Монахи поселили Акулинку в избе одинокой старухи Меланьи, заботились о ней, да и в селе относились к сиротке по-доброму, часто просили рассказать удивительный сон, а во время рассказа ахали, и крестились. Соседи нередко притаскивали ей что-нибудь вкусненькое, отчего Акулинка поправилась, похорошела. Она твёрдо верила, что это Бог смилостивился над ней, и потому часто бывала в церкви, где истово молилась.
Между тем толпа подростков устремилась вслед за Козлихой и вскоре заполнила сени Олькиной избы.
— Мир дому сему, — произнесла знахарка, перешагнув через порог.
— Спасибо, Марьюшка, заходи, заходи, милая, рады мы тебе, — ласково встретила её Пелагея.
— Нынче, на Афанасия Ломоноса, ведьмы отправляются на свой праздник и там от веселья теряют память, потому, Пелагея, от них и можно избавиться.

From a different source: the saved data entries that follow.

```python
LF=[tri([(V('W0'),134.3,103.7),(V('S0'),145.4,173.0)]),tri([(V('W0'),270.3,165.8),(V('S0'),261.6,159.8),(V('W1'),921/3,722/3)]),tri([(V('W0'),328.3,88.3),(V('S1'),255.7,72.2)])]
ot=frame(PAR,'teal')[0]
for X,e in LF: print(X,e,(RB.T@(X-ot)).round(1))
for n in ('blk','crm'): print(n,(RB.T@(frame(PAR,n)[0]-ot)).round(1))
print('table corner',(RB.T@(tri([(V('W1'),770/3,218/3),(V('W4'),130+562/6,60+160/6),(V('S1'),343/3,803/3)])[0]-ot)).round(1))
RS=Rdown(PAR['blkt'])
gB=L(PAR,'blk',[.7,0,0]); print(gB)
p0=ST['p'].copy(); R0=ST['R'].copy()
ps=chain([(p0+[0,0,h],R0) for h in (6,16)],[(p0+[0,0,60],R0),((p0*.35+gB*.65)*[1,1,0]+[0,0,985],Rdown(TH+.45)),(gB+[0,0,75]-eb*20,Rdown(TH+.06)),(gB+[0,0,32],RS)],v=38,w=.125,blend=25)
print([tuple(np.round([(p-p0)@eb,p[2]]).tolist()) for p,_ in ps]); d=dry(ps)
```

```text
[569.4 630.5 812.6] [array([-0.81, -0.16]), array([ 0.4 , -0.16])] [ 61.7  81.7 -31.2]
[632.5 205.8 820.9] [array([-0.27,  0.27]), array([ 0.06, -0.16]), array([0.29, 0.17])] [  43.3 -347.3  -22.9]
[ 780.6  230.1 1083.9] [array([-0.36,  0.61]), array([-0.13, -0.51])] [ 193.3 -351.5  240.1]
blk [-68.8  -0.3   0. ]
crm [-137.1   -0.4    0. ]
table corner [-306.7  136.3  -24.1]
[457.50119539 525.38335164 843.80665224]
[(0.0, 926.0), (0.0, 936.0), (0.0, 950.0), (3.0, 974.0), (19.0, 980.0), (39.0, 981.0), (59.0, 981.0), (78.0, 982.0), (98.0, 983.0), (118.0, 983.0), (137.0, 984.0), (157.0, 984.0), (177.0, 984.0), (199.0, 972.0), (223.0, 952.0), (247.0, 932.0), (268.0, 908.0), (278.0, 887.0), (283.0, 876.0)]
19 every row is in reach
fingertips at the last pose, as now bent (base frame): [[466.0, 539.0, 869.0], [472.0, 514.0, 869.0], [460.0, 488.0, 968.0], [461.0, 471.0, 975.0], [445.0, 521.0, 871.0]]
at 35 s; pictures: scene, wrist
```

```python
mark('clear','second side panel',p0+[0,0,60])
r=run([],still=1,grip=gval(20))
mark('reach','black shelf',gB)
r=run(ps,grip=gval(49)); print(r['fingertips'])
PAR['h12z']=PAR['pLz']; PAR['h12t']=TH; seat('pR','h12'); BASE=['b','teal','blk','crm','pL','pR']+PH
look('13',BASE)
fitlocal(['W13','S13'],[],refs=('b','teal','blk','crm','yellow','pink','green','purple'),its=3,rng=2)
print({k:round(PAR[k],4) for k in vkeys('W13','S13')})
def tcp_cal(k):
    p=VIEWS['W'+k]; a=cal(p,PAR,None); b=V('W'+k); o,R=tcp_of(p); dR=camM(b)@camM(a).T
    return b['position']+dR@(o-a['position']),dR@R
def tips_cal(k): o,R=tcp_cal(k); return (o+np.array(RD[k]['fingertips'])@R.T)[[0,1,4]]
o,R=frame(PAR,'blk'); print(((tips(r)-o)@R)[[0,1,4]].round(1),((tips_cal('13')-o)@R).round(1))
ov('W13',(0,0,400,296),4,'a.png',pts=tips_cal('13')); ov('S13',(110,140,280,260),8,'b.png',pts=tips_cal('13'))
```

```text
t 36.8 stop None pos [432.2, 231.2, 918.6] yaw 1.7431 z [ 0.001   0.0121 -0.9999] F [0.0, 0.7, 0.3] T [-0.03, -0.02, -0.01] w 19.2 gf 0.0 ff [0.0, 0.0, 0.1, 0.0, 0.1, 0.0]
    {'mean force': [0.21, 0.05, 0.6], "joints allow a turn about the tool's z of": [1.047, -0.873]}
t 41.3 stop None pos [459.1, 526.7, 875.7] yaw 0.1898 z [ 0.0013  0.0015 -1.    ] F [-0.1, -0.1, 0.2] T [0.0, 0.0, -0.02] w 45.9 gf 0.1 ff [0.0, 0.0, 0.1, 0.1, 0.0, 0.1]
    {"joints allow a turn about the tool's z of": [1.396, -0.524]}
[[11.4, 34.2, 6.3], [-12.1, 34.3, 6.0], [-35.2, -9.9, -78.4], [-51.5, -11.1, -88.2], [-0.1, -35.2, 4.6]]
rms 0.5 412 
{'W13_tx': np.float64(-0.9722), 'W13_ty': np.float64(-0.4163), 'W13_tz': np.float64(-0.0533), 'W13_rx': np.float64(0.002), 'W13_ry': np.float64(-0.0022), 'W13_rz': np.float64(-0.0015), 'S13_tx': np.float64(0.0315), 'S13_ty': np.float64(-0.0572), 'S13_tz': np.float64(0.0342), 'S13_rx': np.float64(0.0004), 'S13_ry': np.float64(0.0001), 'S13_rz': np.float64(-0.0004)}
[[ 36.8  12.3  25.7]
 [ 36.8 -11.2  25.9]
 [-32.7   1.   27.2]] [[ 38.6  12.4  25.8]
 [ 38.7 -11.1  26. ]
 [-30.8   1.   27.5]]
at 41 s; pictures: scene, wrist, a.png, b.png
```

— Ведаю о том, Марьюшка, потому и позвала тебя. Хозяин-то всю осень прохворал, до сих пор оклематься не может, не иначе как нечистая сила поправиться ему не даёт. Так ты уж помоги, Марьюшка, избавь его от происков нечистой силы, век помнить твоё добро буду.

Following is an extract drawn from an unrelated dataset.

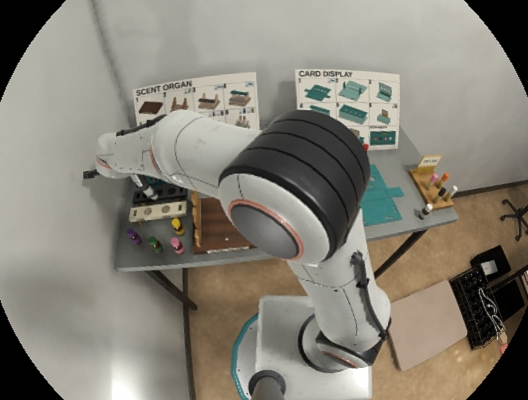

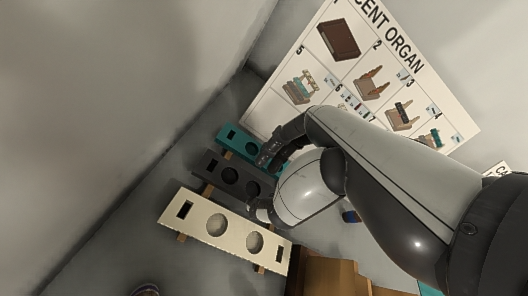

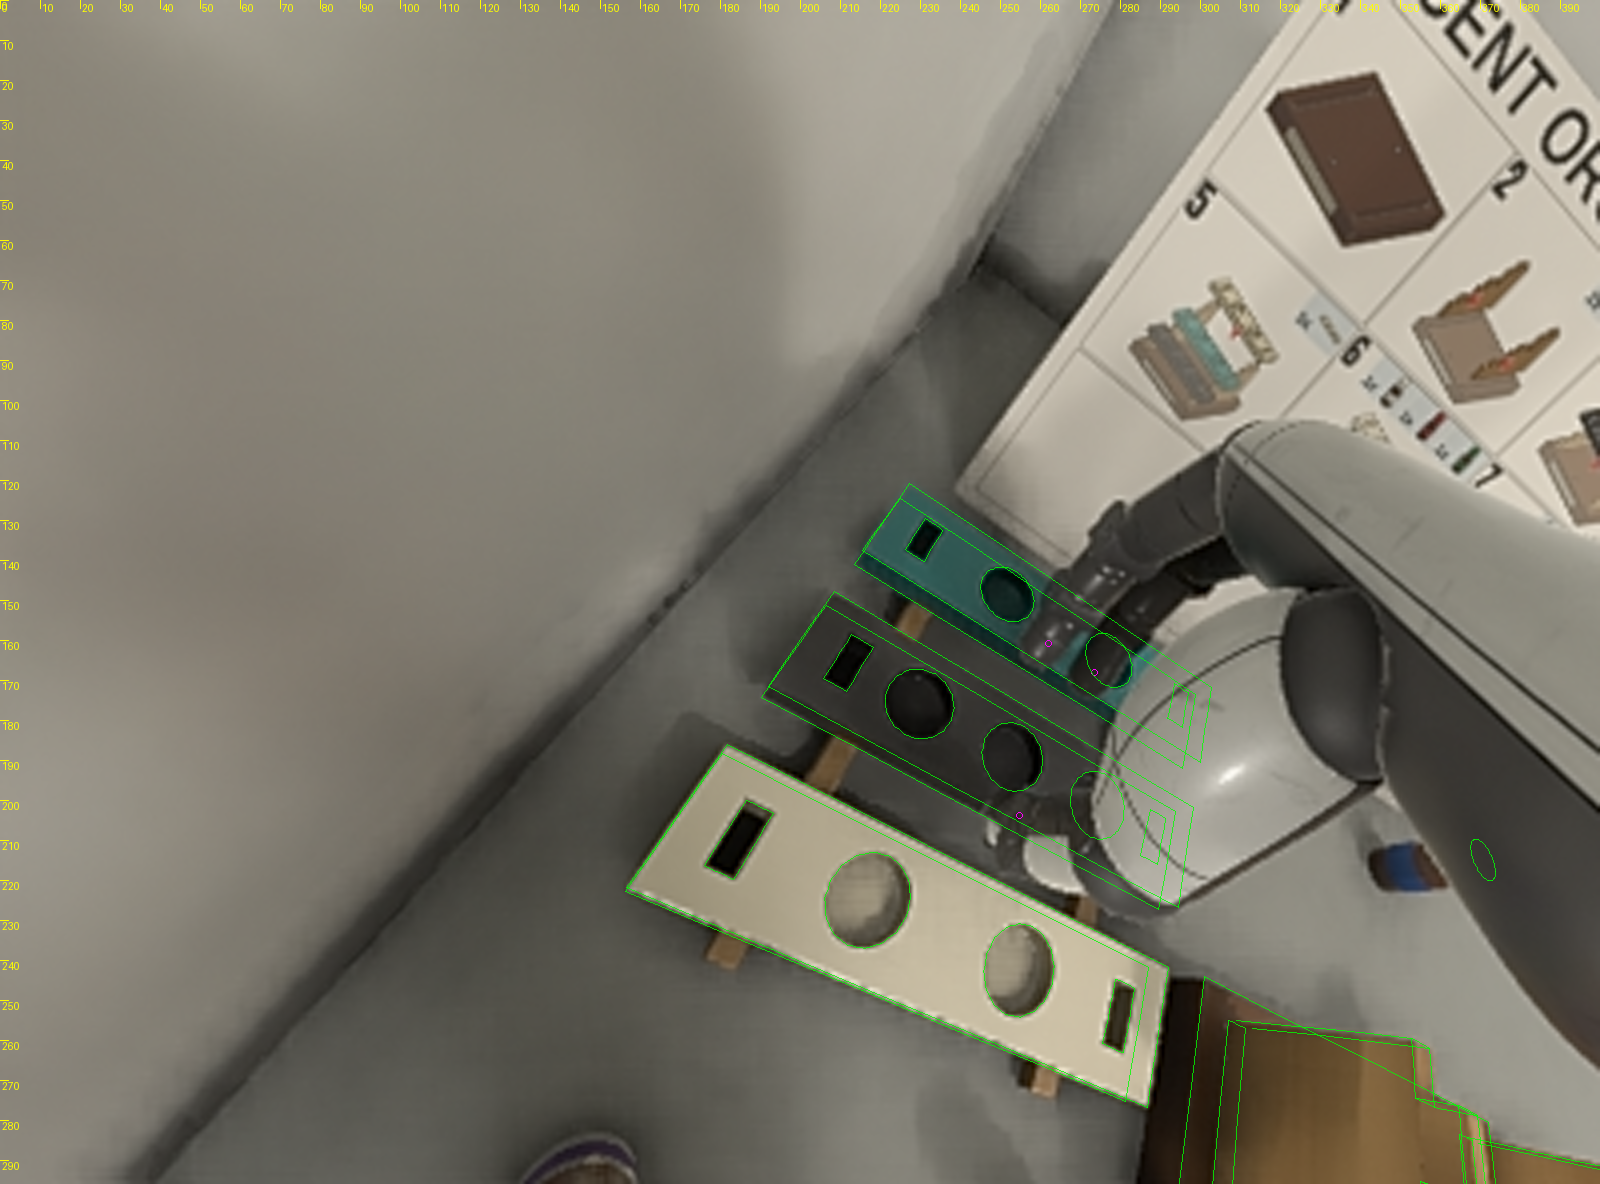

— Постараюсь помочь тебе, Пелагея. Перво-наперво трубы заговорить надобно, это ведь главный путь для ведьмы в избу. Принесла я клинья заговорные, так их под князёк забить надобно. Запали свечу да проводи меня на чердак. А вы, — обратилась Козлиха к детям, — в избу заходить не смейте, не то всё спортите.
В сенях было темно, дети испуганно жались друг к другу.
— Ой! — вскрикнула Акулинка, когда на чердаке что-то застучало.
— Тише ты, — одёрнул её Олекса, — это Козлиха забивает заговорные клинья под князёк.
На чердаке что-то глухо ухнуло. Что бы это могло быть? И тут заверещал Гераська:
— Ой, меня кто-то за ногу поймал!
— Будет тебе глотку-то драть, — прозвучал в темноте спокойный голос Козлихи, — нет здесь боле нечистой силы!
Дверь в избу распахнулась, страхов как не бывало. Знахарка подошла к печи, вынула заслонку и стала произносить непонятные слова. Тут в трубе, что-то завыло, загудело и словно бы лопнуло, да так громко, что зола полетела из печи, отчего в избе стало сумеречно. Кто-то от испуга захлопнул дверь, в тёмных сенях дети дружно заревели. Из избы выглянула Козлиха.
— Вы чего тут ревёте, али не видели, как нечисть сердится, когда её из трубы вытуривают? Не бойтесь, нет её уже тута. Пелагея, собери-ка семинную золу на загнетке[47] — я отправлюсь с ней за околицу для заговора.